Verlust und Wiedererlangung der Allparteilichkeit
Bei der Auslandstagung der AG Mediation im Deutschen Anwaltverein in Lissabon sprach ich über die „Haltung des Mediators/der Mediatorin in der Mediation“. Ausgangspunkt sei der Grundsatz der Allparteilichkeit. Er umfasse die Vorurteilsfreiheit, Unbefangenheit und Unvoreingenommenheit, Äquidistanz, Unparteilichkeit und Wertschätzung aller beteiligten Parteien. Mein Vortrag befasste sich mit der Frage, wie der Mediator/die Mediatorin eine solche Allparteilichkeit schaffe und welche Haltung hierfür erforderlich sei. Ich orientierte mich an den Grundsätzen von Carl Rogers. Danach erfordere eine solche Allparteilichkeit eine klientenzentrierte Gesprächsführung, die bei dem Mediator/der Mediatorin eine Haltung voraussetze, die Empathie, Kongruenz und bedingungslose positive Zuwendung umfasse.
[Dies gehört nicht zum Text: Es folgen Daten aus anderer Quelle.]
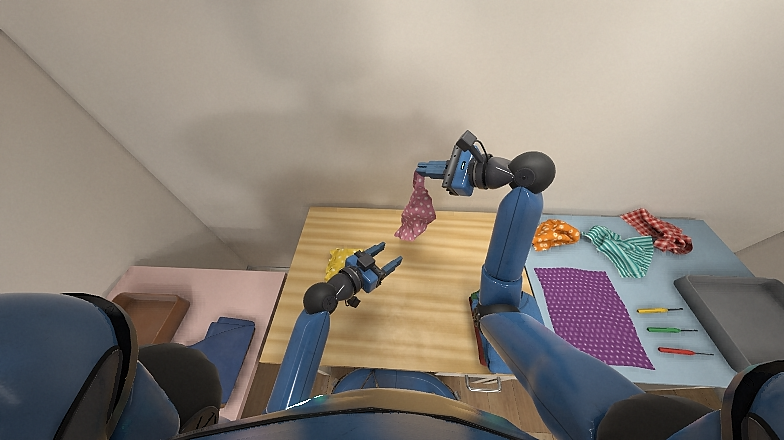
Unter Empathie verstehe man das einfühlende Verstehen, das nicht wertende Eingehen auf die Person. Sei der Mediator/die Mediatorin in einer Beziehung kongruent, so ermögliche dies ihm/ihr, sich auf den Gegenüber einzulassen und so die Welt mit dessen Augen zu sehen. Inkongruenz hingegen würde dem Medianten sofort auffallen. Es führe dazu, dass er sich nicht verstanden fühle und sich demzufolge verschließe. Durch eine bedingungslose positive Zuwendung bemühe sich der Mediator/die Mediatorin, dem Klienten eine nicht an Bedingungen geknüpfte Wertschätzung entgegenzubringen. Der Konfliktbeteiligte werde vom Mediator/der Mediatorin als akzeptiert angenommen, unabhängig davon, was der Klient äußere, unabhängig davon, wie er sich gebe und verhalte. Gelingt es dem Mediator/der Mediatorin nicht, Empathie, Kongruenz und bedingungslos dem Medianten positiv zugewendet zu sein, erfahre er/sie Widerstand. Dieser Widerstand zeige sich in Abwertungsversuchen des Gegenübers. Misstrauen, Distanz und Abwehrverhalten seien die Folge.
Wie könne nun der Mediator/Mediatorin seine/ihre wertschätzende Haltung den Parteien gegenüber erhalten oder wiedererlangen? Hierzu bedürfe es einer Rückbesinnung auf sich in den Zustand innerer Klarheit. Die Person zu verstehen, sei der Königsweg zu der allparteilichen inneren Haltung. Die Erkenntnis, das „Verstehen“ nicht „Einverstanden“ bedeute. Fühle sich die Partei gehört und verstanden, so geschehe nicht nur bei dieser etwas Öffnendes, sondern auch bei dem Mediator/der Mediatorin. Der Mediator/die Mediatorin kämpfe nicht mehr gegen den Widerstand der Partei und nicht mehr gegen einen inneren Widerstand. Die Chancen einer erfolgreichen Mediation steigen.